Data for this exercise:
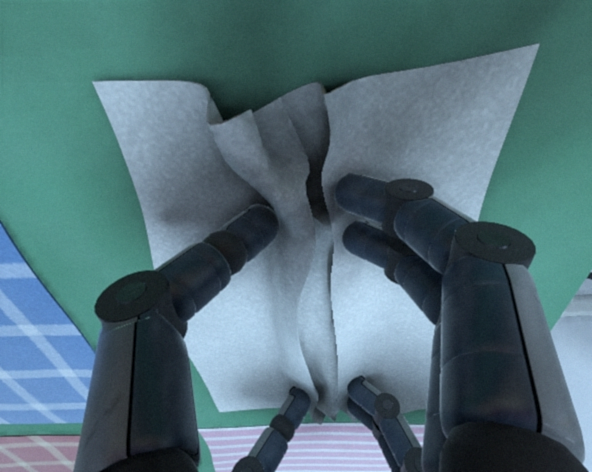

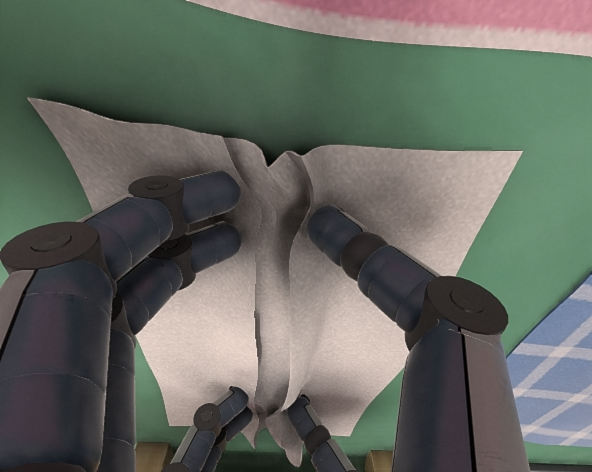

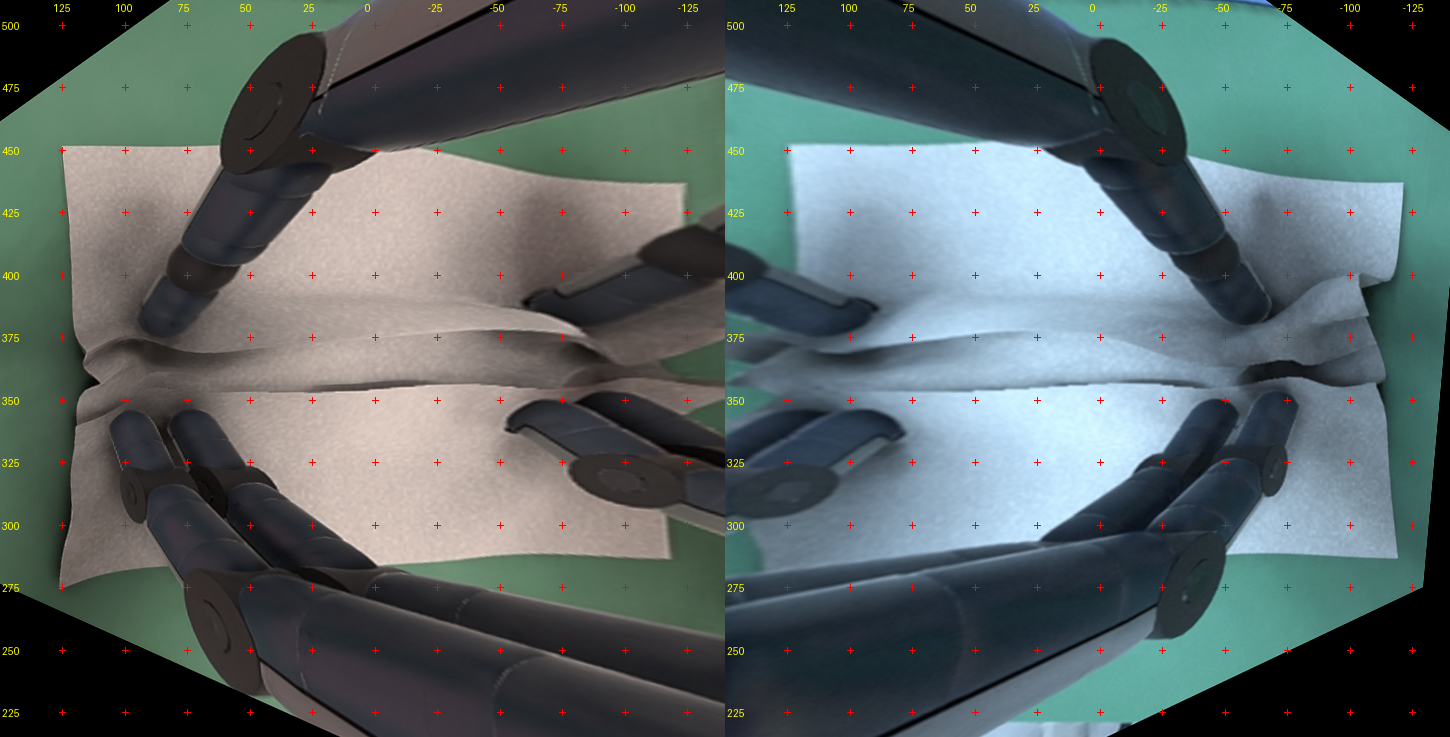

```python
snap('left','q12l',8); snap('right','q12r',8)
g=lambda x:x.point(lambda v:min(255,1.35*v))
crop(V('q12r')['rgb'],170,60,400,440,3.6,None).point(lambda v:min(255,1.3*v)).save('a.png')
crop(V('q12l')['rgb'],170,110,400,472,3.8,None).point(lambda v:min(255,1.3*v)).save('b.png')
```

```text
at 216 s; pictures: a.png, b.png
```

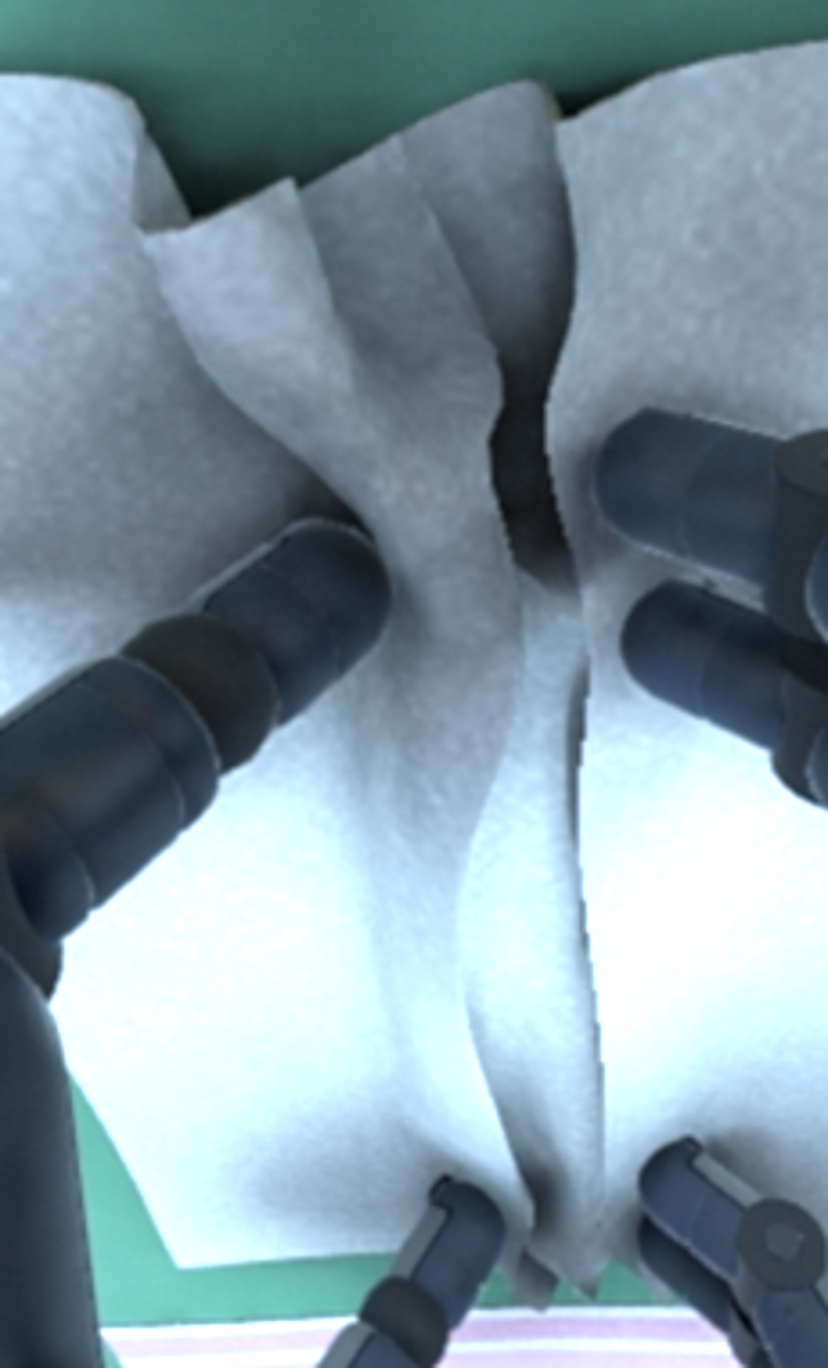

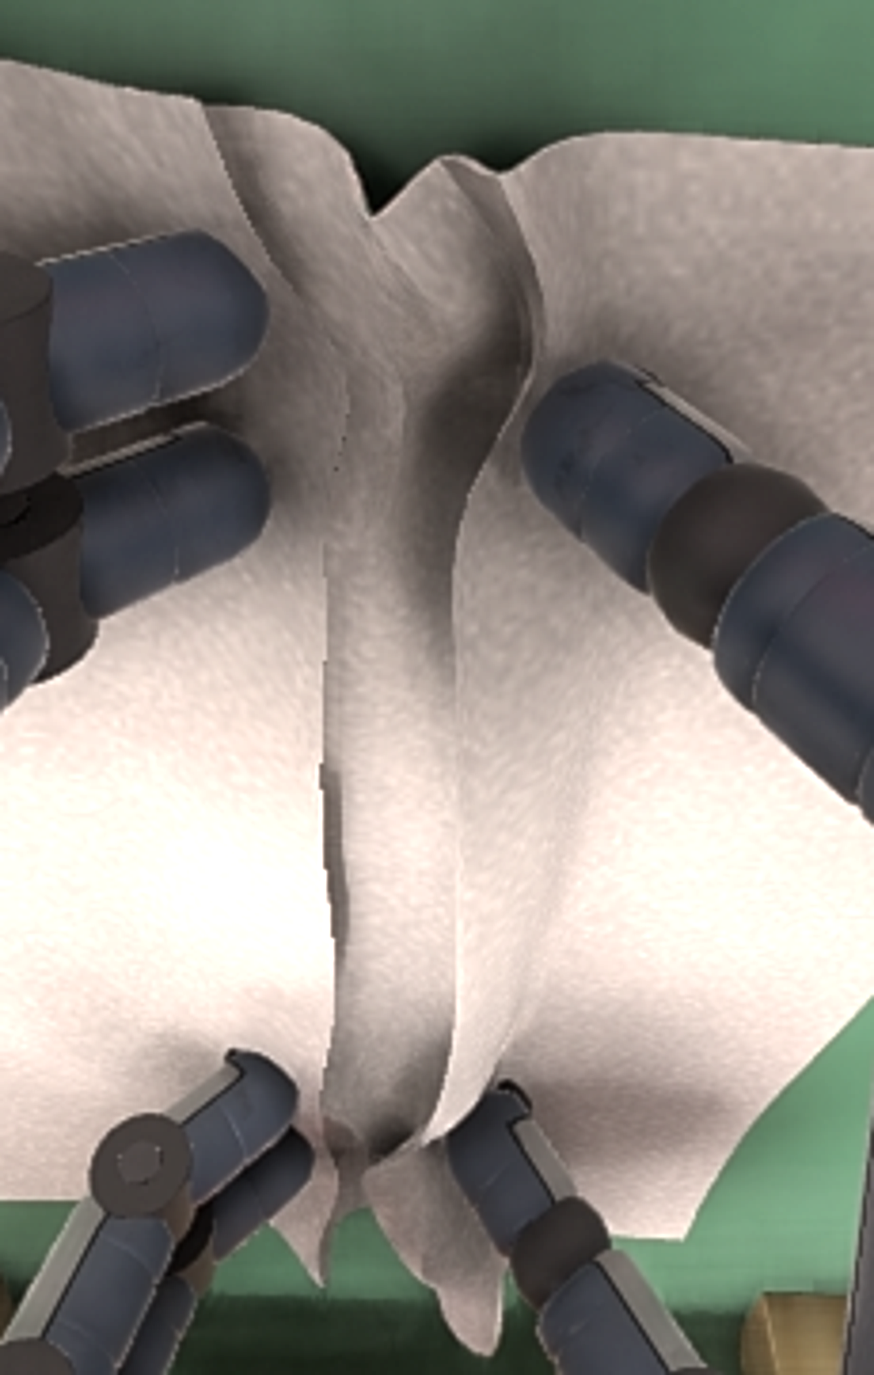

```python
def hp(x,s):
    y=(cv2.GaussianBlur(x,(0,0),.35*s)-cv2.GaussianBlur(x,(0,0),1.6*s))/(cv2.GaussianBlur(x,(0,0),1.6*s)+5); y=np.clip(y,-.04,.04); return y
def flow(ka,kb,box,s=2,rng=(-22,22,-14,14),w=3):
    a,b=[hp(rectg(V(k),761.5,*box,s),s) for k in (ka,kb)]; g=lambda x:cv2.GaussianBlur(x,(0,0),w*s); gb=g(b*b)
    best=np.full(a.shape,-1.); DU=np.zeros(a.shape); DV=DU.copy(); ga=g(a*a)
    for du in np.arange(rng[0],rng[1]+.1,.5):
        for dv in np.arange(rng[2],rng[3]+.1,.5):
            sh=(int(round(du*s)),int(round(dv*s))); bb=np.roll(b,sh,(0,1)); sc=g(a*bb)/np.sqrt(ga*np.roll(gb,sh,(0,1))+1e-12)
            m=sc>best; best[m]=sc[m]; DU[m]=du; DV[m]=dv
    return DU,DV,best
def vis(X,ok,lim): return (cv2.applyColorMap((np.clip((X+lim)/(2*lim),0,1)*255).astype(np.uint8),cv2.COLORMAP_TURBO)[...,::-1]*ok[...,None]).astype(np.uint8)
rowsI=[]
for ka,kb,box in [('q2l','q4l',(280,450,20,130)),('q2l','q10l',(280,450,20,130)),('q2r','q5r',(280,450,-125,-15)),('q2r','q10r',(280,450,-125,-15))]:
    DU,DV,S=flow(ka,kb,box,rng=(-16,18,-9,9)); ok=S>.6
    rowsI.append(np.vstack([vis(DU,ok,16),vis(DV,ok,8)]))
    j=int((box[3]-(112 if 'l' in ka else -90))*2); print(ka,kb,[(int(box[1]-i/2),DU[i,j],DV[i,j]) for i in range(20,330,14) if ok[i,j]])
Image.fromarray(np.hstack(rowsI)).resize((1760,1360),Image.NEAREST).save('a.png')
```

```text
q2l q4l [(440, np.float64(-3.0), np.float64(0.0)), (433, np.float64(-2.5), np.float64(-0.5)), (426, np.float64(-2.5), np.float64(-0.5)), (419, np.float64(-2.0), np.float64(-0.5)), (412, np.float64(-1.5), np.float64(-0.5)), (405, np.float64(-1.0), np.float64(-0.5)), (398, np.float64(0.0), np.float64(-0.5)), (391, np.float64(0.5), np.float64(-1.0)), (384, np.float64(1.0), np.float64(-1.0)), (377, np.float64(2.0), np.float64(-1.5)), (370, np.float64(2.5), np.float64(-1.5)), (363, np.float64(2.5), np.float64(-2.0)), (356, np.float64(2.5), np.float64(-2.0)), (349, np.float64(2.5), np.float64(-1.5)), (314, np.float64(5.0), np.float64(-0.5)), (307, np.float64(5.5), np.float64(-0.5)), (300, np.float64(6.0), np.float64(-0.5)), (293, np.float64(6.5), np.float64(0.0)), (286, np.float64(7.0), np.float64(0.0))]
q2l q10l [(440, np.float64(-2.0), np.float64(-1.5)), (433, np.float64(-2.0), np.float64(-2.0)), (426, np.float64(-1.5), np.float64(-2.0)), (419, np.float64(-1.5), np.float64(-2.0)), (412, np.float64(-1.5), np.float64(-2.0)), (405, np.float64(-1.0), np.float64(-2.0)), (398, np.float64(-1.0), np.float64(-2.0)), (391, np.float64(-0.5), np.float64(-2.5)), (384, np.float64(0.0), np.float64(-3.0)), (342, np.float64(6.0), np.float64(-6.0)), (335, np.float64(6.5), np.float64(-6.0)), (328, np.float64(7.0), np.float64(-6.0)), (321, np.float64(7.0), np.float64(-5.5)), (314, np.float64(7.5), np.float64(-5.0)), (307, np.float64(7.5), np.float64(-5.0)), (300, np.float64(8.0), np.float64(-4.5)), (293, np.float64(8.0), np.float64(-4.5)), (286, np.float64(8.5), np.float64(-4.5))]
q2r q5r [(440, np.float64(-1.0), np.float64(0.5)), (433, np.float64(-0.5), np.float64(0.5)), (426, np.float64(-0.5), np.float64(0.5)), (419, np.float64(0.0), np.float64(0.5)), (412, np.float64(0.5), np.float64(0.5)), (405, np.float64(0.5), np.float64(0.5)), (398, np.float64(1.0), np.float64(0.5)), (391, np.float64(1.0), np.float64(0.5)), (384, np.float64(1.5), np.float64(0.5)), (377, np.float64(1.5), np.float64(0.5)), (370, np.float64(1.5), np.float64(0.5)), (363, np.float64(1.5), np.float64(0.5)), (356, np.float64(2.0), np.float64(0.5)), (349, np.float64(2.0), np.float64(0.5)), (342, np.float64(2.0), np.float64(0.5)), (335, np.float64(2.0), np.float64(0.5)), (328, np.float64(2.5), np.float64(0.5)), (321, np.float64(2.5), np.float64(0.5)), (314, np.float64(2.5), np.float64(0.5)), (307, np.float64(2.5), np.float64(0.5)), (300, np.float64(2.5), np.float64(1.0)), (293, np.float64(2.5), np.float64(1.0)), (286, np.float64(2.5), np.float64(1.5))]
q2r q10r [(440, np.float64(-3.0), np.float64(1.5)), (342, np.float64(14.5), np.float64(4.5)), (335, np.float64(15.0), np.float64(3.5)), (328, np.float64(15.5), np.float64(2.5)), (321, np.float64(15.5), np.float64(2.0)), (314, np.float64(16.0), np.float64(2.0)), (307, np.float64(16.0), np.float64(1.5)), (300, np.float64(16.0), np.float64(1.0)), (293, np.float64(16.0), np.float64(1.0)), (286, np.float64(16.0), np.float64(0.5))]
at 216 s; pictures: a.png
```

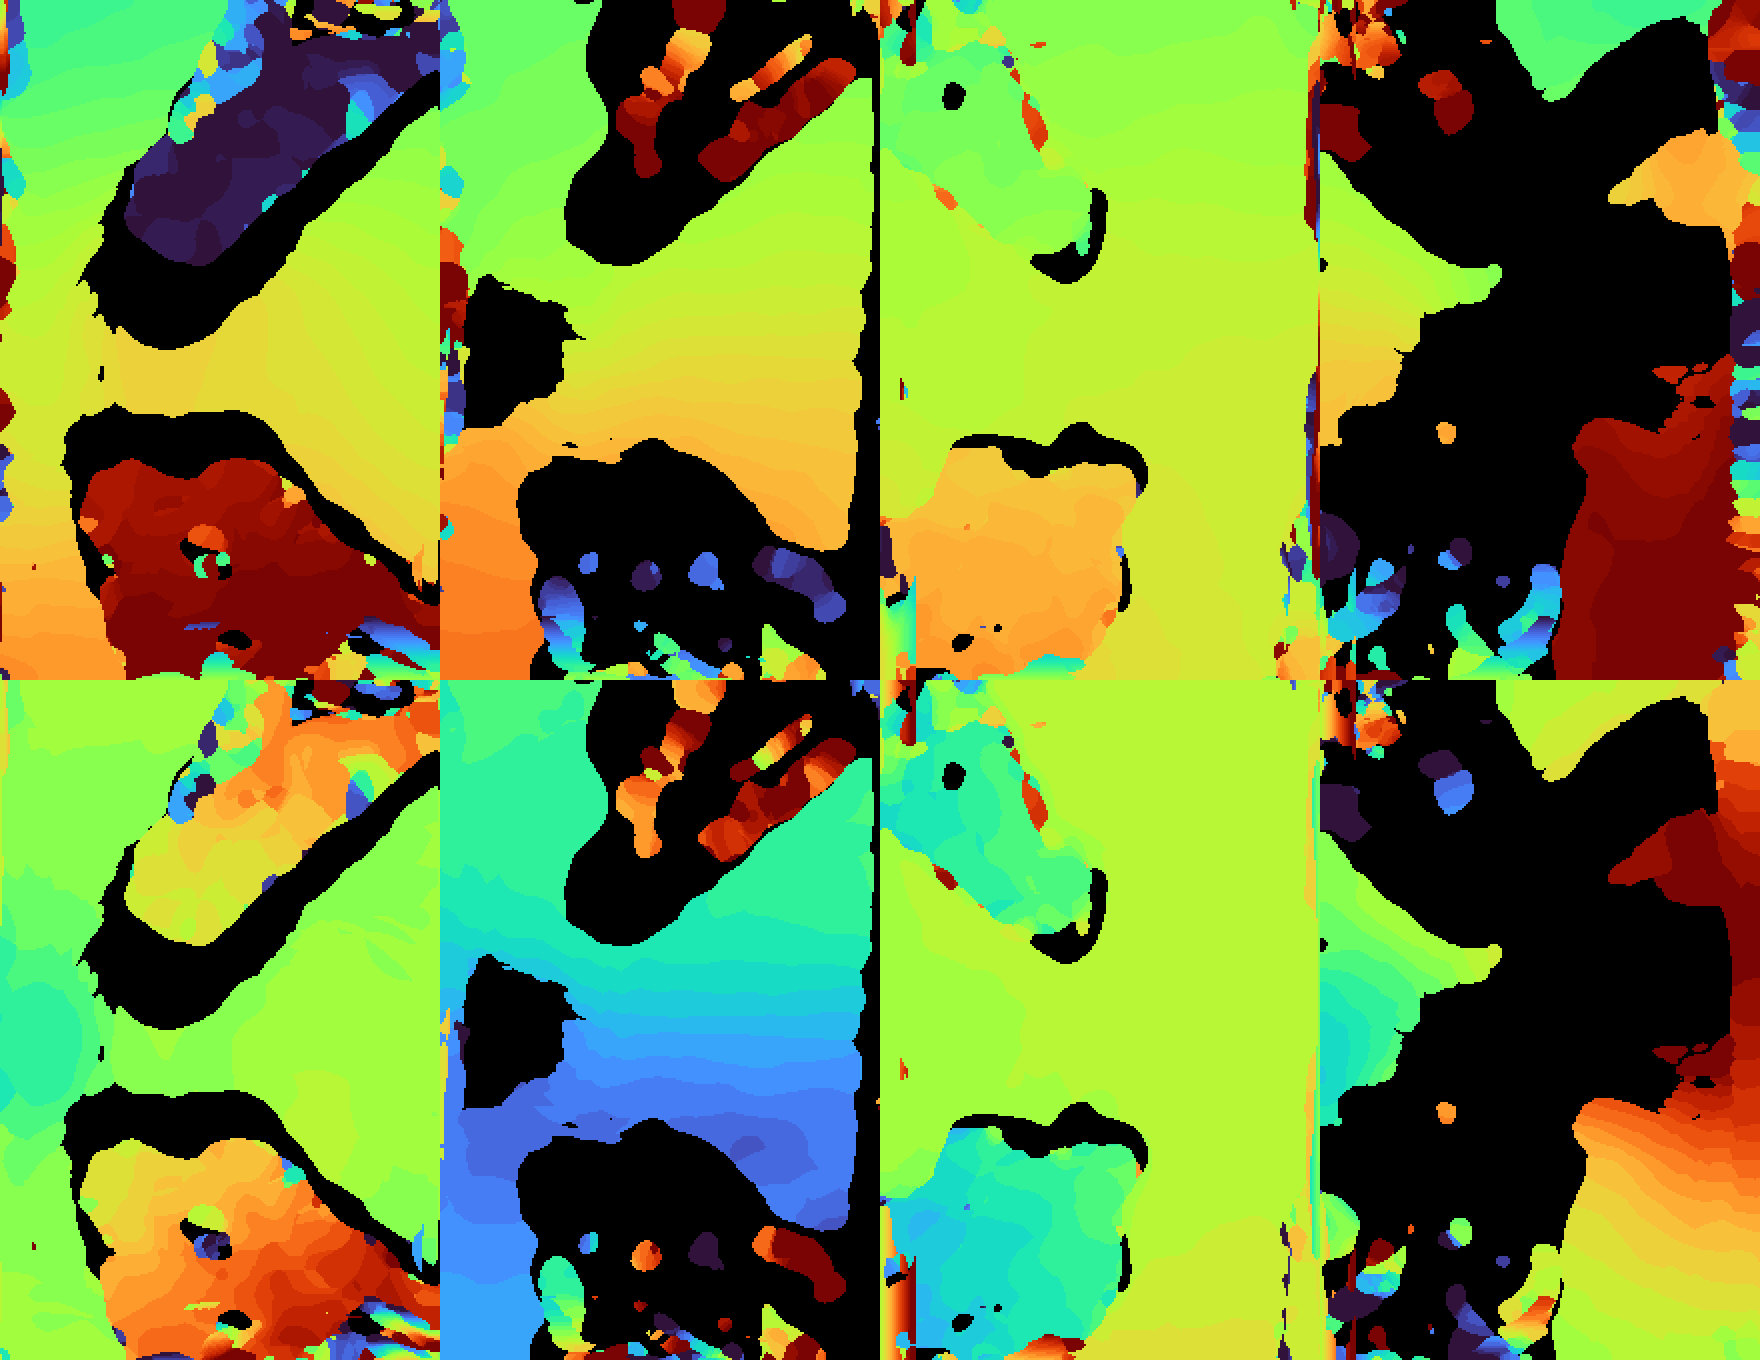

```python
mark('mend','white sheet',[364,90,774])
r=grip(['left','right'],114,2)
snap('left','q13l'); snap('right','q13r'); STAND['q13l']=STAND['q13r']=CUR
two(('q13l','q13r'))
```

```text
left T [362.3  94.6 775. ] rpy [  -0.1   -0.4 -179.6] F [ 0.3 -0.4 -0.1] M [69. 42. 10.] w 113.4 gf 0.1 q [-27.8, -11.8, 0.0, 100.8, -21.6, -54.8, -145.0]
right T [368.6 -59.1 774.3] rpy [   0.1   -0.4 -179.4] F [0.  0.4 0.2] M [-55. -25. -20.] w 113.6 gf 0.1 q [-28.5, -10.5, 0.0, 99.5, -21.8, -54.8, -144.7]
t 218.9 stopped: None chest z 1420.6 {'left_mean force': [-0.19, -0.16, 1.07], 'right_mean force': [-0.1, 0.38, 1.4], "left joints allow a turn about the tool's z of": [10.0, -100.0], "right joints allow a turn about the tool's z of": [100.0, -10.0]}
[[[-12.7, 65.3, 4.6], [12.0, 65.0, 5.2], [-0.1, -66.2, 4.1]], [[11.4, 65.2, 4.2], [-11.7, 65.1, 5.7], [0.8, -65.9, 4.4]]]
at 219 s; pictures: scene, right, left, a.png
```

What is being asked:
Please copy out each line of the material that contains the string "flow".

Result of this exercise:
def flow(ka,kb,box,s=2,rng=(-22,22,-14,14),w=3):
    DU,DV,S=flow(ka,kb,box,rng=(-16,18,-9,9)); ok=S>.6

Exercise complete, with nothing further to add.